Effective Control of Particle Size and Electron Density of Pd/C and Sn-Pd/C Nanocatalysts for Vanillin Production via Base-Free Oxidation

The effective control of particle size and electron density of metal active sites is challenging yet important for supported nanoparticles, as size effects and promoter effects play vital roles in heterogeneous catalysis on the nanoscale. In this work, we report Pd/C and Sn-Pd/C nanocatalysts for the base-free aerobic oxidation of vanillyl alcohol to vanillin, a challenging reaction not only in the fundamental research of selective oxidation of alcohols but also for the practical transformation of bio-based alcohols to value-added chemicals. We effectively tuned the mean size of Pd nanoparticles from 1.8 to 6.7 nm by varying the temperature used for catalyst preparation and further modified the electron density of the Pd/C catalyst by adding a SnO2 promoter with different loadings.
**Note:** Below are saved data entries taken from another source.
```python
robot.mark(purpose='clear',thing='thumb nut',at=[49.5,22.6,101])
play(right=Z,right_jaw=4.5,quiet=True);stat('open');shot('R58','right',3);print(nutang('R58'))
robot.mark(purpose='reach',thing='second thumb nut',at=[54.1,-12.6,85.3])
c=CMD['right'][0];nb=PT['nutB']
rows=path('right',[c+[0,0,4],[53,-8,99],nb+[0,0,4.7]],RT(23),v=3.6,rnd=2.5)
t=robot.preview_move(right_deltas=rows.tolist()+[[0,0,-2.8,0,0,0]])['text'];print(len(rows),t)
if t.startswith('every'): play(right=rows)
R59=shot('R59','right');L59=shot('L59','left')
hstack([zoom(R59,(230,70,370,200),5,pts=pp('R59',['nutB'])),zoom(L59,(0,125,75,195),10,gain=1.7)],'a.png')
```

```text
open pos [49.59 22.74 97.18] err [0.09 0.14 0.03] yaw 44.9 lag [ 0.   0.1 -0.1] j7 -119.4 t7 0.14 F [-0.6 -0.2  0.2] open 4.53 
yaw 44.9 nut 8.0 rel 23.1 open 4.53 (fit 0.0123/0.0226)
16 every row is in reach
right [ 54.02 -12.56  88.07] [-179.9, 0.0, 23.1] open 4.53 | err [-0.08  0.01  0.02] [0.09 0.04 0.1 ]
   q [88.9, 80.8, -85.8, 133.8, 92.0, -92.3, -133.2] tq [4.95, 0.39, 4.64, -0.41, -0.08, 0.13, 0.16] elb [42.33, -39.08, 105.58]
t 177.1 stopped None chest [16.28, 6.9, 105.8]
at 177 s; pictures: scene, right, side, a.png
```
TEM, HAADF-STEM, XPS, CO chemisorption, and in situ DRIFT-IR of CO adsorption characterizations allowed us to get insight into the unique catalytic properties of Pd nanocatalysts. It was conjectured that the base-free aerobic oxidation of vanillyl alcohol to vanillin over the Pd/C catalyst can be a structure-sensitive reaction and the Pd particle size was decisive for the dispersion of Pd, the proportion of catalytically active Pd-0 sites, and the intrinsic turnover frequency (iTOF). The 1 wt % Pd/C (1.8 nm) catalyst showed an iTOF value of 268 h(-1) and 100% yield to vanillin at 120 degrees C, 5 bar of O-2 , and 20 mg of the catalyst within 9 h. We further demonstrated that Sn4+ ions in SnO2 as an electronic promoter can promote Pd/C activity by the formation of highly active, electron-sufficient Pd-0 sites which significantly lowered the apparent activation energy of reaction. The 0.1Sn-Pd/C catalyst showed a higher iTOF value of 458 h(-1) and a yield of 100% to vanillin at 120 degrees C, 3 bar of O-2 and 15 mg of the catalyst within 6 h. Moreover, we verified a satisfying reusability and an adequate substrate scope over the 0.1Sn-Pd/C catalyst.